Tambang, – Pemerintah Kabupaten Kampar terus berkomitmen dalam menekan angka kekerasan dalam rumah tangga sekaligus meningkatkan kemandirian ekonomi kaum perempuan. Langkah nyata ini diwujudkan melalui pembukaan Kegiatan Sosialisasi Undang-Undang Penghapusan Kekerasan Dalam Rumah Tangga (UU PKDRT) yang disejalankan dengan Pelatihan Membuat Sabun Cuci Piring, bertempat di Aula Kecamatan Tambang, Selasa (30/07).
Acara resmi ini diinisiasi oleh Pusat Data dan Informasi Perempuan Riau (Pusdatin Puanri) Kabupaten Kampar yang berkolaborasi erat dengan Dinas Pengendalian Penduduk, Keluarga Berencana, Pemberdayaan Perempuan dan Perlindungan Anak (DPPKBP3A) Kabupaten Kampar.
Kegiatan ini dibuka secara resmi oleh Wakil Bupati Kampar, Dr. H. Misharti, S.Ag., M.Si. yang juga merupakan Ketua (Pusdatin Puanri) Kabupaten Kampar. Dalam arahannya, Wakil Bupati menegaskan bahwa pemahaman terhadap UU PKDRT sangat krusial untuk memberikan perlindungan hukum bagi perempuan dan anak. Beliau juga mengapresiasi inovasi pelatihan pembuatan sabun sebagai langkah strategis dalam mendongkrak ekonomi kreatif keluarga.
"Kemandirian finansial perempuan terbukti efektif menurunkan potensi stres emosional di dalam keluarga yang sering memicu tindakan kekerasan," tegas Wabup saat membuka acara.
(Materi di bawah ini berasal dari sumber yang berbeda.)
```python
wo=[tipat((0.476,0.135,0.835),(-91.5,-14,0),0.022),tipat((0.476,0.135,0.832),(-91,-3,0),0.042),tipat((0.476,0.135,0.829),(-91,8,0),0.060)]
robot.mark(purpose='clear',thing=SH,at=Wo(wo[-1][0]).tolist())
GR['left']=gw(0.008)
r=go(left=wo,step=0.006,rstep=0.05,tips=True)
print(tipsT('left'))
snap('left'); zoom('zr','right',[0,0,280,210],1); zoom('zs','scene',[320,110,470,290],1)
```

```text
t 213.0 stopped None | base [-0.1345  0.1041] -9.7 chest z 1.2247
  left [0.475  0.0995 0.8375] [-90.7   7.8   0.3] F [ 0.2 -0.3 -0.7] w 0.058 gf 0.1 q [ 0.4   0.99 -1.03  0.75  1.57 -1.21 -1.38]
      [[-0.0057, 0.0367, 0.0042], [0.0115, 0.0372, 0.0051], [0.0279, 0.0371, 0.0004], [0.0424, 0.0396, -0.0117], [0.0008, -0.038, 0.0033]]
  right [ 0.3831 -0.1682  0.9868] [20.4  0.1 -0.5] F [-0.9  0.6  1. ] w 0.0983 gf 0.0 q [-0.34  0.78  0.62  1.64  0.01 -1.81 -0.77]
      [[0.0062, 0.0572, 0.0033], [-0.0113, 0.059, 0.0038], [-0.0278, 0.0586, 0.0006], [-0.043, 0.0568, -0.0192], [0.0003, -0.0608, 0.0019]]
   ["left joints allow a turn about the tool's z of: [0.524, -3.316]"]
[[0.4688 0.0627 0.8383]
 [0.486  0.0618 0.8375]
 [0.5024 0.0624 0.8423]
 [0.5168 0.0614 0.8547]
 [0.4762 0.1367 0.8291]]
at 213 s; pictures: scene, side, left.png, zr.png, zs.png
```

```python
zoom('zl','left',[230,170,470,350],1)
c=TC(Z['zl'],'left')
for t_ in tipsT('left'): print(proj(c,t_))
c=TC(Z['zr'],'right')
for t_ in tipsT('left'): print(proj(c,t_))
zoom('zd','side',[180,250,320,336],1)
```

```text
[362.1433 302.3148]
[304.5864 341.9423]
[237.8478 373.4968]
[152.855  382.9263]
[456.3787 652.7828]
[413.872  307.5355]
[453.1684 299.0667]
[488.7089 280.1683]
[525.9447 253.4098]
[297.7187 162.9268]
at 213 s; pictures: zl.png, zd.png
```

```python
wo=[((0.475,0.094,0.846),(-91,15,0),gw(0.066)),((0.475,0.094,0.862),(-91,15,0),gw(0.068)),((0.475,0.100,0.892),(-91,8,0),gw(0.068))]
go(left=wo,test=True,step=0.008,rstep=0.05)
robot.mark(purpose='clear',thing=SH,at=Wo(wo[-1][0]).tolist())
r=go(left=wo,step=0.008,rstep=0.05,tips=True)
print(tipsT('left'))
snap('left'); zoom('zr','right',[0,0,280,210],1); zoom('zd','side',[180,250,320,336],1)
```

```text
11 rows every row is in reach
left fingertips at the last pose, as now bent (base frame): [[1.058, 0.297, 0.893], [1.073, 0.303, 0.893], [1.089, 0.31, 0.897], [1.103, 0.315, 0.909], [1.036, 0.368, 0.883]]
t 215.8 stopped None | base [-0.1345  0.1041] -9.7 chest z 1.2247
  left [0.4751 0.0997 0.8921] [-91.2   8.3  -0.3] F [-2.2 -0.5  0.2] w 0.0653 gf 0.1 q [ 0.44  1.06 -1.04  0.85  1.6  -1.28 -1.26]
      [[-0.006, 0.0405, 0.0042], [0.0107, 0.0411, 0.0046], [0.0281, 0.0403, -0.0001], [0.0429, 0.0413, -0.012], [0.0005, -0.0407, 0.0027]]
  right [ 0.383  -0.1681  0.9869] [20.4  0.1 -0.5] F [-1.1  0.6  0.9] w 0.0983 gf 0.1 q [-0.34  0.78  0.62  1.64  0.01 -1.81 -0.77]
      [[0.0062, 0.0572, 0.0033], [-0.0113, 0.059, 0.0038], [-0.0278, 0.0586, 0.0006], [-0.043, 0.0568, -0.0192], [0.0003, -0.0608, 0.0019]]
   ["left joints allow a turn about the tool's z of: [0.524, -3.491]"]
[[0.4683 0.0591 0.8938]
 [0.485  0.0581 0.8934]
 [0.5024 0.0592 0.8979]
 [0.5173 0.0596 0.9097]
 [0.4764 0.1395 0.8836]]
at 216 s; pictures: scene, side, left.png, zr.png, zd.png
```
Turut mendampingi Wakil Bupati di lokasi acara, Kepala DPPKBP3A Kabupaten Kampar, Drs. Edi Afrizal, M.Si. Dalam penyampaiannya, Kepala Dinas menekankan bahwa sinergi lintas sektor ini diharapkan mampu menciptakan ketahanan keluarga yang kokoh, baik dari sisi psikologis, hukum, maupun finansial.
Untuk memastikan output yang maksimal, panitia penyelenggara menghadirkan para narasumber berkompeten di bidang hukum perlindungan perempuan dan praktisi wirausaha. Melalui sosialisasi dan pelatihan ini, para peserta yang didominasi oleh kaum ibu diharapkan tidak hanya melek hukum, tetapi juga pulang membawa keterampilan baru yang bernilai ekonomis tinggi.